The crypto market has been harder to predict this year than a cane toad race. Just ask the mob over at Finder. It’s not that there hasn’t been consistency, mind – fear has dominated sentiment for nearly 12 months.

And if you need proof of that,, creator of sentiment tracker the Crypto Fear & Greed Index, has the stats.


The first chart there shows that from about November 19, 2021 right up to present day, the reading has only seen a few very short-lived spikes barely into the “Greed” side of the equation, above a valuation of 50.

It probably comes as no surprise to anyone that it’s so far very much been a year of crypto-related fear.

Still, here are a couple of thoughts to make you potentially feel a little, if not greedy, then somewhat peckish. (Let’s not go overboard, eh?)


Institutional crypto interest – it’s still there

Given the recent news regarding BlackRock, Fidelity, Charles Scwhab, Citadel Securities, and Bank of New York Mellon all making major crypto-related moves, we’ve been well aware there’s great interest in the sector from big players for some time now.

Cointelegraph Research’s latest survey, however, rams it further home.

Taking feedback from 84 professional investors from various corners of the planet, the New York-headquartered crypto media site’s top reveal was that “most institutional investors hold or plan to buy cryptocurrencies”.

And of the US$316 billion in assets managed by the respondents, 3.3% (about US$10.42 billion) is invested in cryptos, with some investors reporting more than 50% exposure to the asset class.

The research also shows that Bitcoin (BTC) is the most popular institutional hold (as you’d expect), with 94% of respondents revealing its part of their portfolio. And that’s closely followed by Ethereum (ETH), security tokens (31%) and stablecoins (also 31%).

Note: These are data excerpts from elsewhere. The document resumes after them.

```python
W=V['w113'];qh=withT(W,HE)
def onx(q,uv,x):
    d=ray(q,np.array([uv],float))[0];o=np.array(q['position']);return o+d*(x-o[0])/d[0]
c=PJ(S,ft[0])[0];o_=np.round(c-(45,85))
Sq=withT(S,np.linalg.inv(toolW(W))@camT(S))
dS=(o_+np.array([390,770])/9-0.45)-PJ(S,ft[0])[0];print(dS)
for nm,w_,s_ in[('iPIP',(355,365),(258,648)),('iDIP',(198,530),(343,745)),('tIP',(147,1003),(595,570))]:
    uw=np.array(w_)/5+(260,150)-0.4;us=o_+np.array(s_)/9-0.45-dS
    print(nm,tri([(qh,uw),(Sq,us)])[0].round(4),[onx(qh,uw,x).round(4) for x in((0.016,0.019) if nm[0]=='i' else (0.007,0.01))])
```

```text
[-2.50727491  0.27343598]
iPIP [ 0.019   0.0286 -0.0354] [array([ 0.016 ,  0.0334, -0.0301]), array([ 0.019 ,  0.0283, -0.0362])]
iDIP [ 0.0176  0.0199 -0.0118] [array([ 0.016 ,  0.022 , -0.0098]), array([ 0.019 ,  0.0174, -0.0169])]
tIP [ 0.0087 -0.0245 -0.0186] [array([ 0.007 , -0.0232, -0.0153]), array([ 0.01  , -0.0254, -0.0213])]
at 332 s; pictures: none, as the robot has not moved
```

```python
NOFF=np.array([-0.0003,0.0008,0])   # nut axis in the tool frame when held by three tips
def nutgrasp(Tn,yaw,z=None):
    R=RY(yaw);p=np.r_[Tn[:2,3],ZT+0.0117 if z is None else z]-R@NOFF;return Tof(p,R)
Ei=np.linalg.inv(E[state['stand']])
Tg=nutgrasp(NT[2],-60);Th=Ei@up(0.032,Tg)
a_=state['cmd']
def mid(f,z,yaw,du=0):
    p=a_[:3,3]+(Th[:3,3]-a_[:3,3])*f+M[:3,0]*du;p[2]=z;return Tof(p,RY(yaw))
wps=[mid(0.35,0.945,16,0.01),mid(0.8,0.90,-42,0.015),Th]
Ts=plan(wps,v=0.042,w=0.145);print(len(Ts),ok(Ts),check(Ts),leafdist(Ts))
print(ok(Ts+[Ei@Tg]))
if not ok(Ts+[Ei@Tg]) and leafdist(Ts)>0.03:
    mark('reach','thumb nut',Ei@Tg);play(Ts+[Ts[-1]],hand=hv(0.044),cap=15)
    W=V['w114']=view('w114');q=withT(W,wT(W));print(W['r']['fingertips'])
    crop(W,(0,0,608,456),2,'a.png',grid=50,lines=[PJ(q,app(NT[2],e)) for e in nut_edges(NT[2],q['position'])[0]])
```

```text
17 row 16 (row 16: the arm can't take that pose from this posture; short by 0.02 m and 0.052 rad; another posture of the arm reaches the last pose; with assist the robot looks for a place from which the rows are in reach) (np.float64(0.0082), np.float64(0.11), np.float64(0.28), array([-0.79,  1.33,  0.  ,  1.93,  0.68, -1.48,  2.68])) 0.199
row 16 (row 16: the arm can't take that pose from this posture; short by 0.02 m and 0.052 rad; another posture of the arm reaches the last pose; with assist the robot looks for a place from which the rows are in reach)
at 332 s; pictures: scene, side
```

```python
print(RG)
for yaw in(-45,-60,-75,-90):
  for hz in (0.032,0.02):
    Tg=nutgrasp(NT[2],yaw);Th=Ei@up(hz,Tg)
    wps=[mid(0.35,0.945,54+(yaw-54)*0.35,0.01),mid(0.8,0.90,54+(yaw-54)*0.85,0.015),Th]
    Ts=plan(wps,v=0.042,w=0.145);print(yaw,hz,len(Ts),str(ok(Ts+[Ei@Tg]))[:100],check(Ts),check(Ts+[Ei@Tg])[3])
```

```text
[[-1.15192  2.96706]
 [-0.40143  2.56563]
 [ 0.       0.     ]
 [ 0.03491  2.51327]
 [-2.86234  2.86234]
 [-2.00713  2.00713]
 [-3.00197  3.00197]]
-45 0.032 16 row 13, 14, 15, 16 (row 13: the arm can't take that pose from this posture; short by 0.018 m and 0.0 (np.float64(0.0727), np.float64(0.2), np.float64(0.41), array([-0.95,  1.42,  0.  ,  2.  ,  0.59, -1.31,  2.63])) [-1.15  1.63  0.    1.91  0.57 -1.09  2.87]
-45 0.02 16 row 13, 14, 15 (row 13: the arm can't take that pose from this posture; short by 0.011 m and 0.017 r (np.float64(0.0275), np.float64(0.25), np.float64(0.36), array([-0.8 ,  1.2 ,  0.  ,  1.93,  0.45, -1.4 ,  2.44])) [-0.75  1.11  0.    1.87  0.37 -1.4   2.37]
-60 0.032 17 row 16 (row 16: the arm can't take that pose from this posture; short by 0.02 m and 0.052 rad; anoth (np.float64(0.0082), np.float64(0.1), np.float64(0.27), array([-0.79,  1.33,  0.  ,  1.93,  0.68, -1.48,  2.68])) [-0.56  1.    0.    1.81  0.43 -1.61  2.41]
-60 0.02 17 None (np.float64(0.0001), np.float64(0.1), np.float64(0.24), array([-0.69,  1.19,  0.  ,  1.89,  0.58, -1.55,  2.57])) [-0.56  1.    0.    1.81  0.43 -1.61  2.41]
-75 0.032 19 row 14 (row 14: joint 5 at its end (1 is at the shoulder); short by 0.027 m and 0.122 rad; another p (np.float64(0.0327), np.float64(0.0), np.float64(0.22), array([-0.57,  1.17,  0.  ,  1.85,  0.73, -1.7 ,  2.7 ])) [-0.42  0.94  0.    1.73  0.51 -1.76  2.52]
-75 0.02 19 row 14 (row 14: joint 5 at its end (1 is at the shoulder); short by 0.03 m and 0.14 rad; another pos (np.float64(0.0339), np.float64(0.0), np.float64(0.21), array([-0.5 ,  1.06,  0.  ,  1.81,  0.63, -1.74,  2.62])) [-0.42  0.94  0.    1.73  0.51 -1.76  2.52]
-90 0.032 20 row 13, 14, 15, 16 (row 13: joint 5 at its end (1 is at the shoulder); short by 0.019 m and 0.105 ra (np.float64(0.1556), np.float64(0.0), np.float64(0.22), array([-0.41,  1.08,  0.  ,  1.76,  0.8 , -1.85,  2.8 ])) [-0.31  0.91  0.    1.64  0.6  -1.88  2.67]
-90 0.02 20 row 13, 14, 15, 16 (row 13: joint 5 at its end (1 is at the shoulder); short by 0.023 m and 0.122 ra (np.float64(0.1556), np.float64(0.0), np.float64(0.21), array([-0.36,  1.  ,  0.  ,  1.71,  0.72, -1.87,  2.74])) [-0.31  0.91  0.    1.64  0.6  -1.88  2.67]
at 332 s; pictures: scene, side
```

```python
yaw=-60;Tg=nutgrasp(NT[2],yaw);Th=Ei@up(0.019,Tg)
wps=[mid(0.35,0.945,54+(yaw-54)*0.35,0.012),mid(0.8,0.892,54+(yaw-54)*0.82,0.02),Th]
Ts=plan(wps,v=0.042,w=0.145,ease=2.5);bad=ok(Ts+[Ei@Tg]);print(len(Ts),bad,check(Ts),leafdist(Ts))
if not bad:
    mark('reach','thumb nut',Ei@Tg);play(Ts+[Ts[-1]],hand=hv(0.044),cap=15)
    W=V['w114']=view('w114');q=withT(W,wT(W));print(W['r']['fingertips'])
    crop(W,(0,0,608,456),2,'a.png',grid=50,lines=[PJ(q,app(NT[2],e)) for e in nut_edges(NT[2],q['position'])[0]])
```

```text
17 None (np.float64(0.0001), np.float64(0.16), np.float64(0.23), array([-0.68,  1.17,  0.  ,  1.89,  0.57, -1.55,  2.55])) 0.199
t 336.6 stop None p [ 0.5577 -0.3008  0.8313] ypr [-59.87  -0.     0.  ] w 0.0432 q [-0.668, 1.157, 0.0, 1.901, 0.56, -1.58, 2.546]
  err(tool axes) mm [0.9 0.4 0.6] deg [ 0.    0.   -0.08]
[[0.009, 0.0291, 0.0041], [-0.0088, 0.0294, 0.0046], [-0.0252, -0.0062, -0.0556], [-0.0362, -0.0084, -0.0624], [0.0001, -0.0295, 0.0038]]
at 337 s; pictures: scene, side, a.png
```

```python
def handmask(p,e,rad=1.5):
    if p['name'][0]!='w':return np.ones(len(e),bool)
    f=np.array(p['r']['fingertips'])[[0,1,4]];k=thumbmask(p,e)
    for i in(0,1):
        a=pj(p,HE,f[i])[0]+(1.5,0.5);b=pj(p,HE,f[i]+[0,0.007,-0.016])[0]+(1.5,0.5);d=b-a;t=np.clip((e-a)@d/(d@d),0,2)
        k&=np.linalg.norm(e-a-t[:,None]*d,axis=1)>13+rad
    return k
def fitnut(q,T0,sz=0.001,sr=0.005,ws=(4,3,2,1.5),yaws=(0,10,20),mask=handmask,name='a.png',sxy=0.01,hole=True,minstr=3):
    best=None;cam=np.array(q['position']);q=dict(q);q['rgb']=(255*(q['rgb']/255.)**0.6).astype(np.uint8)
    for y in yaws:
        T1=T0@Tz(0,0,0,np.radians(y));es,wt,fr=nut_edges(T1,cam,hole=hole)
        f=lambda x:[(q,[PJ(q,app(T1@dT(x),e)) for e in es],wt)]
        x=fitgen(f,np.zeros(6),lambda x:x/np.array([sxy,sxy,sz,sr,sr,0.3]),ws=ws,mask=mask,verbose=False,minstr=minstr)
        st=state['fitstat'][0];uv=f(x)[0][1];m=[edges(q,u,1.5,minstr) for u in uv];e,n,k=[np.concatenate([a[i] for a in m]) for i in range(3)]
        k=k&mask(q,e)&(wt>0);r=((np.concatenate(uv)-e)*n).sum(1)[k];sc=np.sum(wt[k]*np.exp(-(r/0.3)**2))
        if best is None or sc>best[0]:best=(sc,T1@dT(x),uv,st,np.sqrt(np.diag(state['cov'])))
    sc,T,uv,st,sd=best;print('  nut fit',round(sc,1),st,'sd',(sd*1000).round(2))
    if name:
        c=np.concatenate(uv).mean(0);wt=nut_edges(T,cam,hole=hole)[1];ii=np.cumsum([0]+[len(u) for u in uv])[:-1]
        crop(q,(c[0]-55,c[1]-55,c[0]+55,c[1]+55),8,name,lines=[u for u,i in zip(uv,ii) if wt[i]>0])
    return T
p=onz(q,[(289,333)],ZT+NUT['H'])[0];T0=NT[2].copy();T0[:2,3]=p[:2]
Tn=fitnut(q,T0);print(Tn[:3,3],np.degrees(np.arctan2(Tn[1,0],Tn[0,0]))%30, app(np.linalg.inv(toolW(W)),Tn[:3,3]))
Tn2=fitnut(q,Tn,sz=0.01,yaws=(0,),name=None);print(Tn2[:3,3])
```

Bitcoin’s discount to hash rate

As we flagged somewhere deep down in our morning crypto-market roundup, Bloomberg Intelligence senior commodity strategist Mike McGlone has been singing Bitcoin’s praises again – particularly its diminishing-supply narrative.

He’s gone further than that on Twitter over the past 24 hours, though, citing “rising demand, adoption and regulation” as key reasons for the leading crypto asset’s potential “inexorable phase of its migration into the mainstream”. And at a “relatively discounted price”, no less.

That discount, says McGlone is relative to Bitcoin’s high “hash rate” in October – which is the largest it’s been since the first quarter of 2020.

Hash rate is the measure of the computational depth and processing power of a proof-of-work (PoW) blockchain network. It’s used to determine the health, security, and mining difficulty of a blockchain.

The Bloomberg analyst appears to be suggesting that Bitcoin’s “advancing hash rate” relative to its current price could present an opportunity for those interested in an asset that might be “entering an unstoppable maturation phase” and could be forming a solid “price foundation”.